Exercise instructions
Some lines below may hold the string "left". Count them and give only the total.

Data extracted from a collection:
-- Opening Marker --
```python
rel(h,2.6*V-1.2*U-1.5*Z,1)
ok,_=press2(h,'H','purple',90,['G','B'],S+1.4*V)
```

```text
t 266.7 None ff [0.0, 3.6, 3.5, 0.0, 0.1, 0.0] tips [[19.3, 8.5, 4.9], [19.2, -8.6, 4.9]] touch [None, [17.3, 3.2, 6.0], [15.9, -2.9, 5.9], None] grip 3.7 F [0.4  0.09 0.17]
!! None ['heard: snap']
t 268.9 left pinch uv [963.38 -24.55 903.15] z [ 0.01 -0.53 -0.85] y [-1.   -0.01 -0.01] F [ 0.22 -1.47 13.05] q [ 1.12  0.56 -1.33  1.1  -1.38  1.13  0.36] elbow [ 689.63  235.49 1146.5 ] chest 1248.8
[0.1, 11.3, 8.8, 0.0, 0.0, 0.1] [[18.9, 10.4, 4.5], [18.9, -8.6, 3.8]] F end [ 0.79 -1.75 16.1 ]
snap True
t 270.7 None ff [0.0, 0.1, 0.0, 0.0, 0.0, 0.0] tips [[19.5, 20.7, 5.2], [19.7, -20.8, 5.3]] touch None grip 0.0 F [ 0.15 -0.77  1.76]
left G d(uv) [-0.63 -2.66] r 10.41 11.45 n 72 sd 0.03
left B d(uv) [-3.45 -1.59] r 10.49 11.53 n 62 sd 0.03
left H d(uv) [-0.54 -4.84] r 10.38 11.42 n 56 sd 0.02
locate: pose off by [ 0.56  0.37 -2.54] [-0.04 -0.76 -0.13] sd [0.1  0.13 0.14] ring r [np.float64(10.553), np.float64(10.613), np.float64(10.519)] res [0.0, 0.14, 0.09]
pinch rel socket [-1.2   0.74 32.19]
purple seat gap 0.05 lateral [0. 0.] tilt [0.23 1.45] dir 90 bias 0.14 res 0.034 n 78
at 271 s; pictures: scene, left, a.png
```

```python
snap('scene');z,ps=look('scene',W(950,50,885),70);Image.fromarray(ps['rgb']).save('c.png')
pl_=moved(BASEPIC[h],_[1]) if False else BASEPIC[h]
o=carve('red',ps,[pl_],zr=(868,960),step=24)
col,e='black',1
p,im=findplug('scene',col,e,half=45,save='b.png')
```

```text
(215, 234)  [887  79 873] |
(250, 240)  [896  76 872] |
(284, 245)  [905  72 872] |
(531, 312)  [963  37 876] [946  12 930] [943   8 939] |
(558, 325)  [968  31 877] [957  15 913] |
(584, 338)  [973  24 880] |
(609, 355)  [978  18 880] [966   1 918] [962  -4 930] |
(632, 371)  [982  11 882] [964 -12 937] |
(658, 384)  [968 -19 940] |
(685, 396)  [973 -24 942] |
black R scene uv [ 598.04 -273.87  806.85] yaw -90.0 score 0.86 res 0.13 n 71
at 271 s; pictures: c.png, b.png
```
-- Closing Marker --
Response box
5